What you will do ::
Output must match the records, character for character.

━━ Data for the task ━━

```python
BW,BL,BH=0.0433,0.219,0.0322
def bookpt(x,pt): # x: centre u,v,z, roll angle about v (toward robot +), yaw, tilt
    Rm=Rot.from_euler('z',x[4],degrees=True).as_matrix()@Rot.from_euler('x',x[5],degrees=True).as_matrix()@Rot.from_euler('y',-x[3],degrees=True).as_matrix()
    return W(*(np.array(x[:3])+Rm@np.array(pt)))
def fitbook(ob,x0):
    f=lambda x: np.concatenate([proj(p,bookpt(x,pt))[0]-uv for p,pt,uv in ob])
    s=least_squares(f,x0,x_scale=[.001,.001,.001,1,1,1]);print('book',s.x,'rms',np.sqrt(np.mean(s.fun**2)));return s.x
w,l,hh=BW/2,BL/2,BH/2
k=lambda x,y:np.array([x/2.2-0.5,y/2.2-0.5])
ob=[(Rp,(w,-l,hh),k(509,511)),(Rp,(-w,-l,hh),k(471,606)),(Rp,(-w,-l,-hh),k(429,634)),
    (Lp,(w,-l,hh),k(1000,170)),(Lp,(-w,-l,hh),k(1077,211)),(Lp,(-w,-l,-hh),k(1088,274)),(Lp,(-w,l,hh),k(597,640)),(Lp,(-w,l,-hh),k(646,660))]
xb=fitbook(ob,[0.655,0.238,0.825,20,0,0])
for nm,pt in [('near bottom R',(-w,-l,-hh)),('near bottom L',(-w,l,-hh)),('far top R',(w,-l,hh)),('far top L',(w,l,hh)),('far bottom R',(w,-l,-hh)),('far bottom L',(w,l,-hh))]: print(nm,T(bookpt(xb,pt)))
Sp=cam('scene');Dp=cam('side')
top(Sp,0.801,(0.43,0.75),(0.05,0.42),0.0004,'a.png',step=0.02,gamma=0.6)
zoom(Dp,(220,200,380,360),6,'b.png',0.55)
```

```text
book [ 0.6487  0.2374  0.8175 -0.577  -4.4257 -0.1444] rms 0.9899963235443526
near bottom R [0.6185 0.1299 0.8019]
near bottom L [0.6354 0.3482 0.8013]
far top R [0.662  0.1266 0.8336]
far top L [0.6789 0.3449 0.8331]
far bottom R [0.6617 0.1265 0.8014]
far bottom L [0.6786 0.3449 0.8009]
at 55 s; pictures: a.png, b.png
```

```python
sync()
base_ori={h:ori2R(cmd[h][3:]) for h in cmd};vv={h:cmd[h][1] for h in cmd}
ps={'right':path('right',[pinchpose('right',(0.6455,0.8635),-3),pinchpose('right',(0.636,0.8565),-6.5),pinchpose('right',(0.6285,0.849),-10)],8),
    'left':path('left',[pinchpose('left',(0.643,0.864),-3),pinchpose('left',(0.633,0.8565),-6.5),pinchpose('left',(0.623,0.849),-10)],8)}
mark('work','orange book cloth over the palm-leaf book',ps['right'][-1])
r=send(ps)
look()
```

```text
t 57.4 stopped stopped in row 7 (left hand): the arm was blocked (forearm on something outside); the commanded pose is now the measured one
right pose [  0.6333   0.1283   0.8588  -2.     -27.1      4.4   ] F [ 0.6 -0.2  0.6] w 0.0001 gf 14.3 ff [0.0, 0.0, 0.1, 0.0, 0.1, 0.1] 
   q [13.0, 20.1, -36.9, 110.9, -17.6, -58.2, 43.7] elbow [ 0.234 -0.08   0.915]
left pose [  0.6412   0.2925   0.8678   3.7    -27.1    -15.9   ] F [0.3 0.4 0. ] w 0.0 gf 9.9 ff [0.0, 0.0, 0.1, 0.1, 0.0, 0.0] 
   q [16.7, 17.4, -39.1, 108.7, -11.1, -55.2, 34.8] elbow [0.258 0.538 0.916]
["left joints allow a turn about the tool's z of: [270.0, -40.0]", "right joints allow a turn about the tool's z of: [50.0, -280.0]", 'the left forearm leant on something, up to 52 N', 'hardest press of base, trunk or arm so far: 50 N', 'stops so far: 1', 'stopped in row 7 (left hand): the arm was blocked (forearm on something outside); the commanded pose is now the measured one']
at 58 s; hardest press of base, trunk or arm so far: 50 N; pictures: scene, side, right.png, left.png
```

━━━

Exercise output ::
```python
BW,BL,BH=0.0433,0.219,0.0322
def bookpt(x,pt): # x: centre u,v,z, roll angle about v (toward robot +), yaw, tilt
    Rm=Rot.from_euler('z',x[4],degrees=True).as_matrix()@Rot.from_euler('x',x[5],degrees=True).as_matrix()@Rot.from_euler('y',-x[3],degrees=True).as_matrix()
    return W(*(np.array(x[:3])+Rm@np.array(pt)))
def fitbook(ob,x0):
    f=lambda x: np.concatenate([proj(p,bookpt(x,pt))[0]-uv for p,pt,uv in ob])
    s=least_squares(f,x0,x_scale=[.001,.001,.001,1,1,1]);print('book',s.x,'rms',np.sqrt(np.mean(s.fun**2)));return s.x
w,l,hh=BW/2,BL/2,BH/2
k=lambda x,y:np.array([x/2.2-0.5,y/2.2-0.5])
ob=[(Rp,(w,-l,hh),k(509,511)),(Rp,(-w,-l,hh),k(471,606)),(Rp,(-w,-l,-hh),k(429,634)),
    (Lp,(w,-l,hh),k(1000,170)),(Lp,(-w,-l,hh),k(1077,211)),(Lp,(-w,-l,-hh),k(1088,274)),(Lp,(-w,l,hh),k(597,640)),(Lp,(-w,l,-hh),k(646,660))]
xb=fitbook(ob,[0.655,0.238,0.825,20,0,0])
for nm,pt in [('near bottom R',(-w,-l,-hh)),('near bottom L',(-w,l,-hh)),('far top R',(w,-l,hh)),('far top L',(w,l,hh)),('far bottom R',(w,-l,-hh)),('far bottom L',(w,l,-hh))]: print(nm,T(bookpt(xb,pt)))
Sp=cam('scene');Dp=cam('side')
top(Sp,0.801,(0.43,0.75),(0.05,0.42),0.0004,'a.png',step=0.02,gamma=0.6)
zoom(Dp,(220,200,380,360),6,'b.png',0.55)
```

```text
book [ 0.6487  0.2374  0.8175 -0.577  -4.4257 -0.1444] rms 0.9899963235443526
near bottom R [0.6185 0.1299 0.8019]
near bottom L [0.6354 0.3482 0.8013]
far top R [0.662  0.1266 0.8336]
far top L [0.6789 0.3449 0.8331]
far bottom R [0.6617 0.1265 0.8014]
far bottom L [0.6786 0.3449 0.8009]
at 55 s; pictures: a.png, b.png
```

```python
sync()
base_ori={h:ori2R(cmd[h][3:]) for h in cmd};vv={h:cmd[h][1] for h in cmd}
ps={'right':path('right',[pinchpose('right',(0.6455,0.8635),-3),pinchpose('right',(0.636,0.8565),-6.5),pinchpose('right',(0.6285,0.849),-10)],8),
    'left':path('left',[pinchpose('left',(0.643,0.864),-3),pinchpose('left',(0.633,0.8565),-6.5),pinchpose('left',(0.623,0.849),-10)],8)}
mark('work','orange book cloth over the palm-leaf book',ps['right'][-1])
r=send(ps)
look()
```

```text
t 57.4 stopped stopped in row 7 (left hand): the arm was blocked (forearm on something outside); the commanded pose is now the measured one
right pose [  0.6333   0.1283   0.8588  -2.     -27.1      4.4   ] F [ 0.6 -0.2  0.6] w 0.0001 gf 14.3 ff [0.0, 0.0, 0.1, 0.0, 0.1, 0.1] 
   q [13.0, 20.1, -36.9, 110.9, -17.6, -58.2, 43.7] elbow [ 0.234 -0.08   0.915]
left pose [  0.6412   0.2925   0.8678   3.7    -27.1    -15.9   ] F [0.3 0.4 0. ] w 0.0 gf 9.9 ff [0.0, 0.0, 0.1, 0.1, 0.0, 0.0] 
   q [16.7, 17.4, -39.1, 108.7, -11.1, -55.2, 34.8] elbow [0.258 0.538 0.916]
["left joints allow a turn about the tool's z of: [270.0, -40.0]", "right joints allow a turn about the tool's z of: [50.0, -280.0]", 'the left forearm leant on something, up to 52 N', 'hardest press of base, trunk or arm so far: 50 N', 'stops so far: 1', 'stopped in row 7 (left hand): the arm was blocked (forearm on something outside); the commanded pose is now the measured one']
at 58 s; hardest press of base, trunk or arm so far: 50 N; pictures: scene, side, right.png, left.png
```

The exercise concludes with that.